Joel 2:23-32; Psalm 65; 2 Timothy 4:6-8, 16-18;Luke 18:9-14

Jesus told this parable to some who trusted in themselves that they were righteous and regarded others with contempt: "Two men went up to the temple to pray, one a Pharisee and the other a tax collector. The Pharisee, standing by himself, was praying thus, `God, I thank you that I am not like other people: thieves, rogues, adulterers, or even like this tax collector. I fast twice a week; I give a tenth of all my income.' But the tax collector, standing far off, would not even look up to heaven, but was beating his breast and saying, `God, be merciful to me, a sinner!' I tell you, this man went down to his home justified rather than the other; for all who exalt themselves will be humbled, but all who humble themselves will be exalted."

Jesus and his followers are getting close to Jerusalem. They’ve been on the road for a long time, and they can almost see the temple mount in the distance. Time is running out; they know what’s going to happen when they get there.

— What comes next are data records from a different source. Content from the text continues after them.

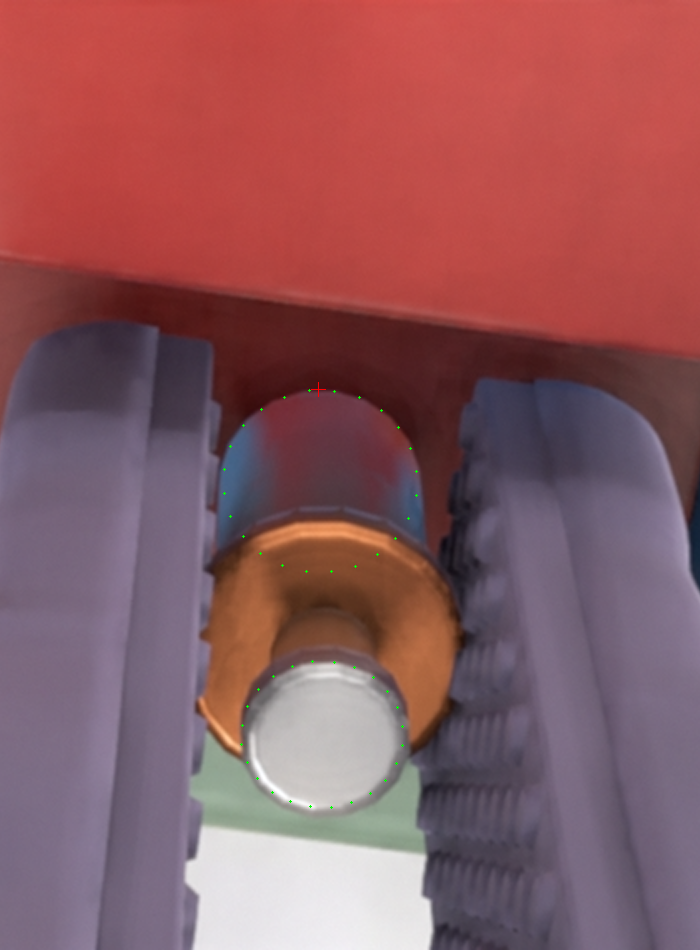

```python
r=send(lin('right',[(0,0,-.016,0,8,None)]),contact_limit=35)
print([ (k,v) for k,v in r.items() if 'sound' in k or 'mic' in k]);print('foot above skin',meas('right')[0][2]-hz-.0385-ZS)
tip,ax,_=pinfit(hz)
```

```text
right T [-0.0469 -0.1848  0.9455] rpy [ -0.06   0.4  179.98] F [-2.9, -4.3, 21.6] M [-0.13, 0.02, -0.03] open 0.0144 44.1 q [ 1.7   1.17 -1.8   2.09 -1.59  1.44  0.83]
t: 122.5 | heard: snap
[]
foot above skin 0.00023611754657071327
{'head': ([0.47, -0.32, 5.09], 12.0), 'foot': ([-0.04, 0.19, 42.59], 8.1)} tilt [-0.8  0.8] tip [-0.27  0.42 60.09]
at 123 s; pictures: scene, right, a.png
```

What they don’t want to talk about—nor do we—is that death awaits. The world as they have known it will come to an end. Jesus has been very clear with them that he is on the way to his final departure, his “exodus” as it was called earlier in the gospel, and like the Exodus in the earlier history of Israel, this crossing over will lead his followers into a new life they cannot yet imagine.

Jesus has been teaching them about the Kingdom of God all this time. This strange kingdom is like no other kingdom they—or we—have ever known. It is not about power or prestige; it is not about dominating other people or remaining dignified and aloof. Quite the opposite.

Jesus tells a parable this morning about two men, praying in the temple. One man is clearly the good guy: He does all the right things; he observes the rituals of his religious tradition; he gives ten percent of his income (that’s before taxes, by the way) to the priests. We would like him. This is someone we would welcome with open arms into our congregation, and probably send his name to Bill Mccuch as a potential vestry member.

The other man is a T-total mess. Our translation has “tax collector” but the term “extortionist goon” might be a more dynamic image. This is someone who has sold out to the occupying Roman political system, and is shaking his own people down for everything he can get out of them. He has grown rich by the exploitation of others; his own mother and brothers cross the street to avoid him; he is corrupt to the core.

And there they are, both of them together in the temple. Why they are there—who knows? The good guy would probably be there anyway, he was certainly one of the regulars. Maybe he was serving as the Vestryperson on duty that morning. Tony Soprano over in the corner there hasn’t darkened the door of the place in years…not even at the high feasts.

The good guy is thanking God for…well, for being himself. And that’s not a bad thing to be grateful for. But he’s more than a little impressed with his own good-doing, you’ll notice. “Thank you that I’m not like ‘them people’”. Especially THAT guy over there… And Jesus’ hearers would agree, that being THAT GUY would be a terrible thing.

Meanwhile Tony in the corner—for whatever reason he even showed up that day—looks down at his shoes. Won’t even lift his face to see the other people in the room. “God, be merciful to me, a sinner.” He knows who he is, that he is NOT one of the good guys, that he does NOT have his life together in any ordinary sense of the term, that he is totally outside the boundaries. Definitely and assuredly one of “Them People.” Completely and Wholly Other.

This one, Jesus says, went home justified before God. He knew he needed mercy, and he asked for it, and God gave it.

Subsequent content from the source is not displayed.